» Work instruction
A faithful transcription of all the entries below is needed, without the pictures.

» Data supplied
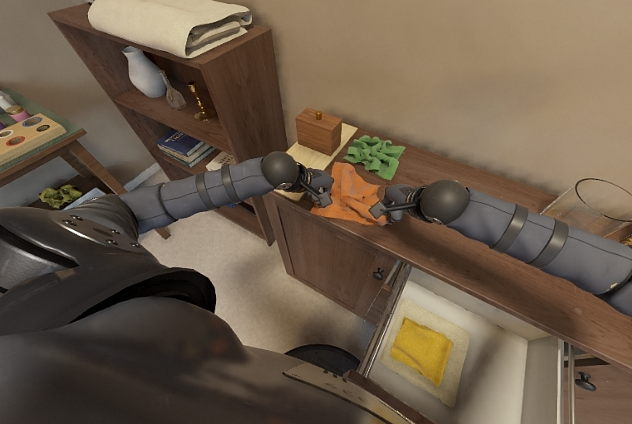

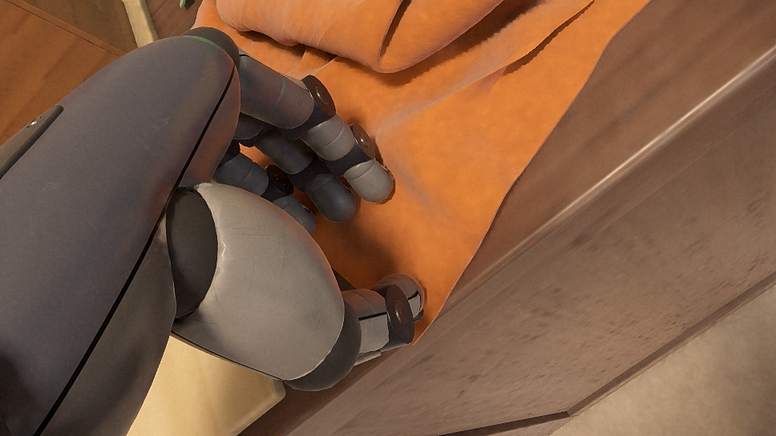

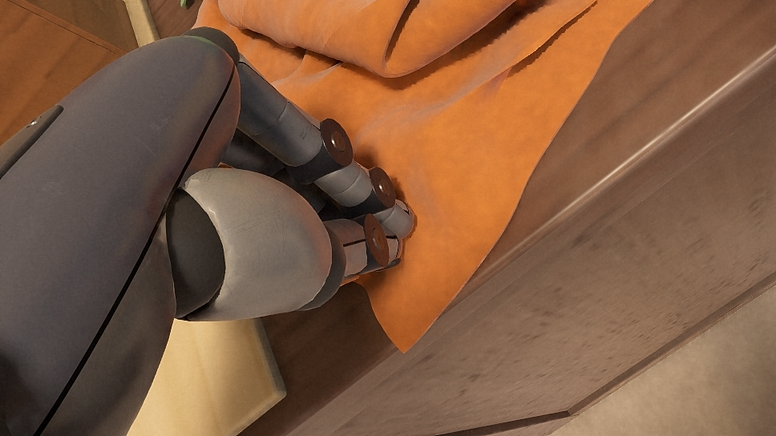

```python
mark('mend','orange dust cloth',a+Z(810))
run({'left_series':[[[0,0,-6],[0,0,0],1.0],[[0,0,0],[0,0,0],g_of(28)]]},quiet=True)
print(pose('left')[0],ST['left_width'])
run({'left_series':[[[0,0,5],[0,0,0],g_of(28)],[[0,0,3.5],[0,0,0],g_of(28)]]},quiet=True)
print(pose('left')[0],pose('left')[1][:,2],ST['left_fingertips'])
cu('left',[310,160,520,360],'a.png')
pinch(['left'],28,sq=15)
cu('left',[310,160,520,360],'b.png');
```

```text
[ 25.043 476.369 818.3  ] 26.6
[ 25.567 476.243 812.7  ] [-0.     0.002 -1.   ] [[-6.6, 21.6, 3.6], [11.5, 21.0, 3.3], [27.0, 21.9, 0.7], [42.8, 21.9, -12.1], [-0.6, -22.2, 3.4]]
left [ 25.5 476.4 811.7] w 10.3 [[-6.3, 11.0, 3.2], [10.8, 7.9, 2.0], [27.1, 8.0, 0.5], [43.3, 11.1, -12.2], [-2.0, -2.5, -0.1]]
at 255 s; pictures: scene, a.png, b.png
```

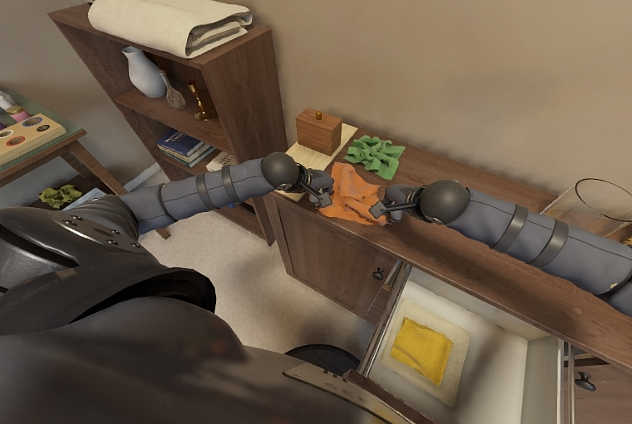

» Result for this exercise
```python
mark('mend','orange dust cloth',a+Z(810))
run({'left_series':[[[0,0,-6],[0,0,0],1.0],[[0,0,0],[0,0,0],g_of(28)]]},quiet=True)
print(pose('left')[0],ST['left_width'])
run({'left_series':[[[0,0,5],[0,0,0],g_of(28)],[[0,0,3.5],[0,0,0],g_of(28)]]},quiet=True)
print(pose('left')[0],pose('left')[1][:,2],ST['left_fingertips'])
cu('left',[310,160,520,360],'a.png')
pinch(['left'],28,sq=15)
cu('left',[310,160,520,360],'b.png');
```

```text
[ 25.043 476.369 818.3  ] 26.6
[ 25.567 476.243 812.7  ] [-0.     0.002 -1.   ] [[-6.6, 21.6, 3.6], [11.5, 21.0, 3.3], [27.0, 21.9, 0.7], [42.8, 21.9, -12.1], [-0.6, -22.2, 3.4]]
left [ 25.5 476.4 811.7] w 10.3 [[-6.3, 11.0, 3.2], [10.8, 7.9, 2.0], [27.1, 8.0, 0.5], [43.3, 11.1, -12.2], [-2.0, -2.5, -0.1]]
at 255 s; pictures: scene, a.png, b.png
```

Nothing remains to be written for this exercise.